Criticising government “inaction”, he will say: “Here in the West Midlands you’re still waiting for the real help for the car industry that you were promised weeks ago. Today, not a single one of these schemes is properly active.”
But his party also had to face the question of what to do with the economy once the recession ended, he will say.
“By the time this recession is over, our national debt will stand at over a trillion pounds. One million more people may have been added to the welfare register. And the drivers of our recent economic growth – the financial services and housing sector – will be shadows of their former selves.”
Over the next few weeks he will make a series of speeches setting out Tory plans for tax and spending, and how government could continue to improve the standard of living when money was tight, he will say.
“If I’m honest, I have to admit that we – the Conservative Party – didn’t see this as early as we could have.”
He will add: “Do I believe we did enough to warn about the rising levels of corporate debt, banking debt and borrowing from abroad? No.
“And there are other areas of economic policy where I look back now and think we would have done it differently if we had the time again. For example, while we warned that it was wrong and complacent to claim that boom and bust had been abolished - we based our plans on the hope that economic growth would continue.
“All parties signed up to this cosy economic consensus . . . it is only by being honest about the past that we can get things right for the future.”
Britain faces four major economic challenges, he will say. Levels of debt are too high, the economy is dependent on too few industries, the nation faces a massive welfare burden because of the number of people out of work, and banks are not properly regulated while small businesses are forced to cope with too much regulation.
“We’ve been over dependent for our growth on finance, housing and government spending – and we just don’t have the regional economies, the skilled workforce or the different industries and markets to fall back on and drive us through this recession.
“That too has to change, and that’s why our plans for fixing our broken economy will include new proposals for creating a more balanced economy - focusing in particular on a renaissance in British manufacturing.”
Britain ignored the fact the five million people were dependent on out-of-work benefits during an economic boom when the country could afford to pay them, he will say.

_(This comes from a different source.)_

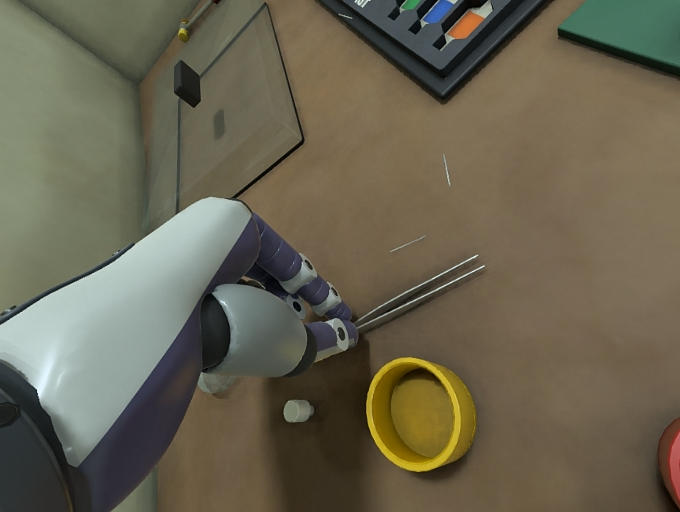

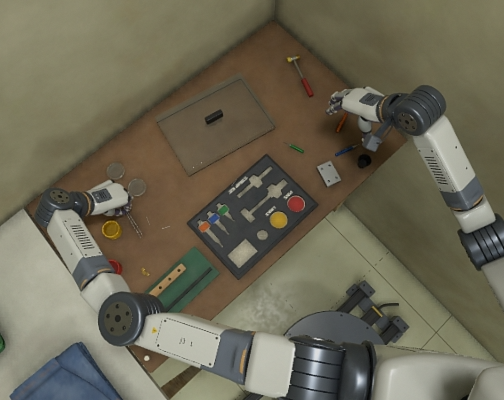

“The continuing existence of the welfare culture is down to one other important thing: the reluctance of all political parties to stick their neck out and confront it.”
He will tell business leaders: “The new jobs, the new products, the new ideas that will lift us up will be born in the factories and offices in places like the West Midlands – not in the corridors of Whitehall. It will be hard, it will be difficult – but we can not put this off any longer.”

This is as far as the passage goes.